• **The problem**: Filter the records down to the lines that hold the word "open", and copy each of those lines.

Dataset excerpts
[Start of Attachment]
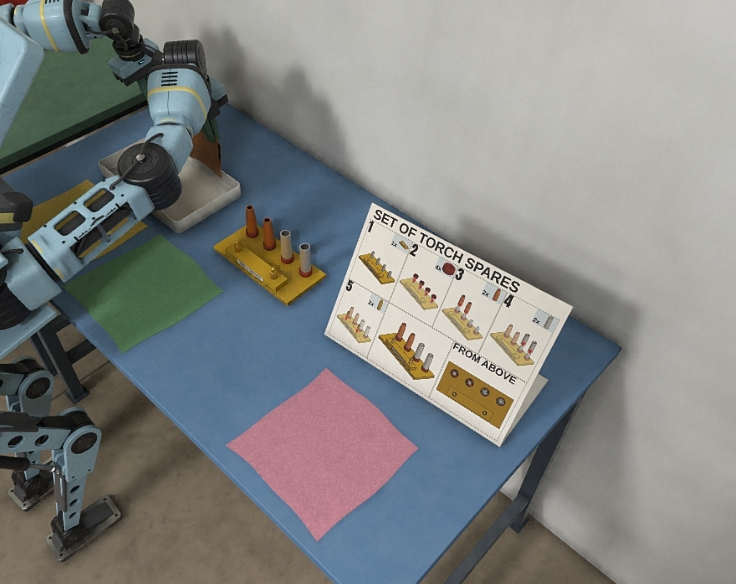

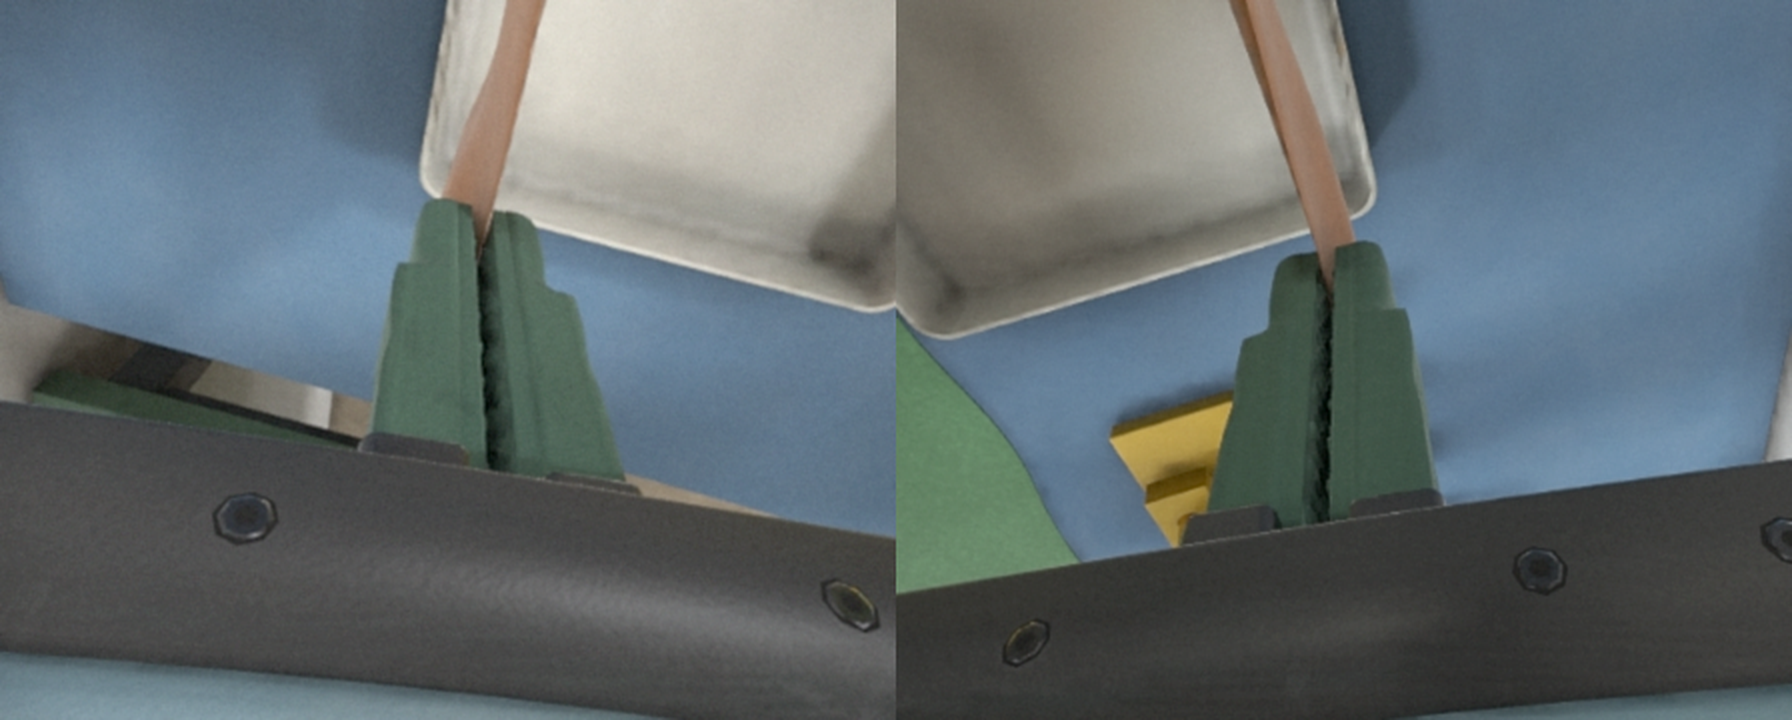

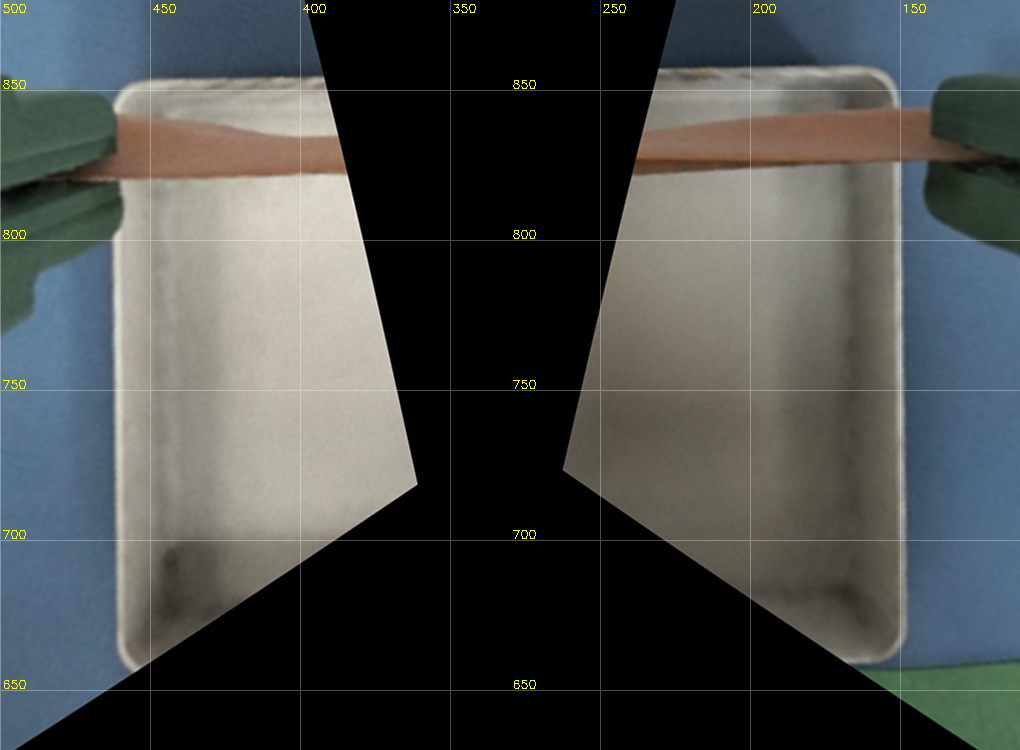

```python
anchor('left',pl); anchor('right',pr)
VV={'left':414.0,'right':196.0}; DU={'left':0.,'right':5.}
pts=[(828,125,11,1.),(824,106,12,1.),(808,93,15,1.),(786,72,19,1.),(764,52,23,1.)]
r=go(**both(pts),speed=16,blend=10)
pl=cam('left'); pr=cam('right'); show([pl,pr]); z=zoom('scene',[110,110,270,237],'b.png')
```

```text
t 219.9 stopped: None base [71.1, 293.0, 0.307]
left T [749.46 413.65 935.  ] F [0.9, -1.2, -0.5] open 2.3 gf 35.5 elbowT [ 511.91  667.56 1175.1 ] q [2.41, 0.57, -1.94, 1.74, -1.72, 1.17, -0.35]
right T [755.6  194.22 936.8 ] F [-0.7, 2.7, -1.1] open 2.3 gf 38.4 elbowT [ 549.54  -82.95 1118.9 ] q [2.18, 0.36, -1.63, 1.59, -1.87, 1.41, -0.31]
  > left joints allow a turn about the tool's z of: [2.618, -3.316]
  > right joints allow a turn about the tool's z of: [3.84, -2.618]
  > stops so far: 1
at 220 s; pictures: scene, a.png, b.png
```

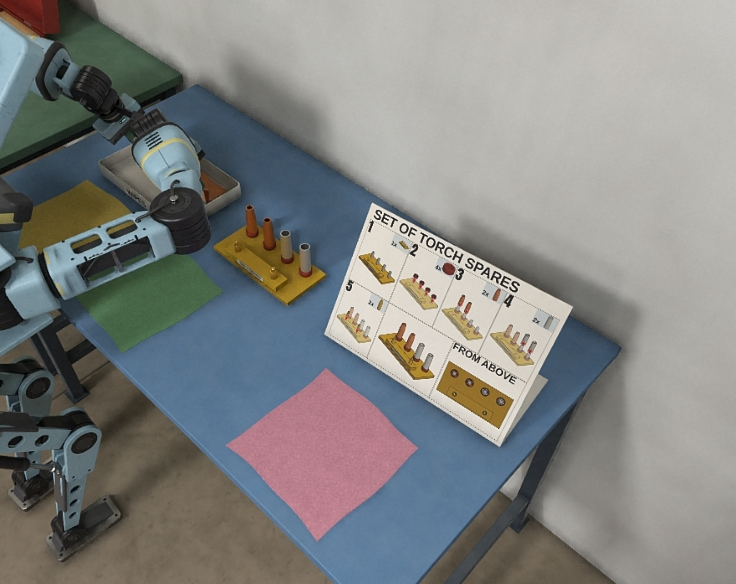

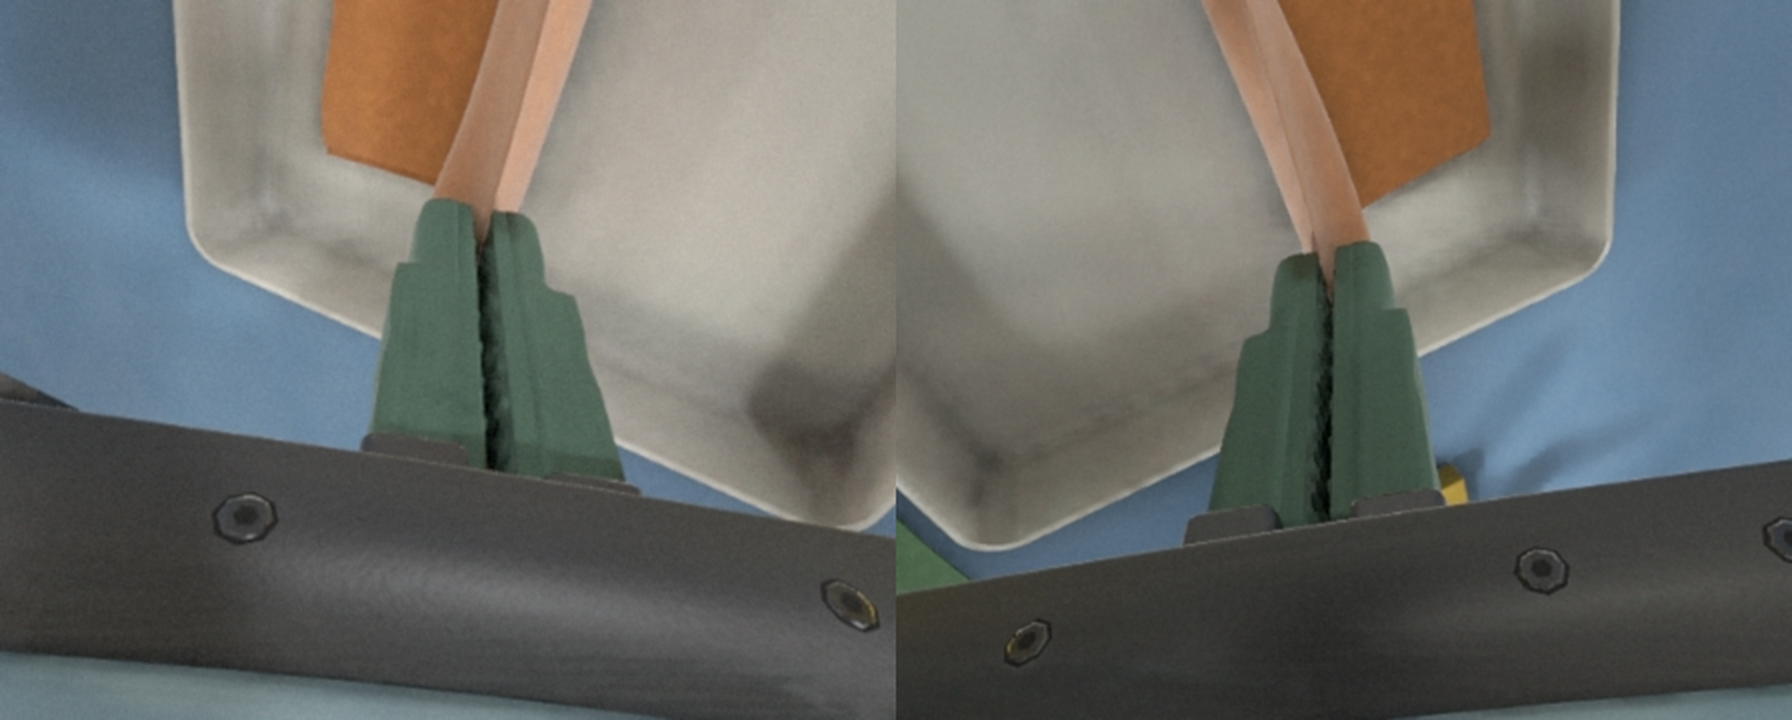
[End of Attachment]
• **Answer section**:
left T [749.46 413.65 935.  ] F [0.9, -1.2, -0.5] open 2.3 gf 35.5 elbowT [ 511.91  667.56 1175.1 ] q [2.41, 0.57, -1.94, 1.74, -1.72, 1.17, -0.35]
right T [755.6  194.22 936.8 ] F [-0.7, 2.7, -1.1] open 2.3 gf 38.4 elbowT [ 549.54  -82.95 1118.9 ] q [2.18, 0.36, -1.63, 1.59, -1.87, 1.41, -0.31]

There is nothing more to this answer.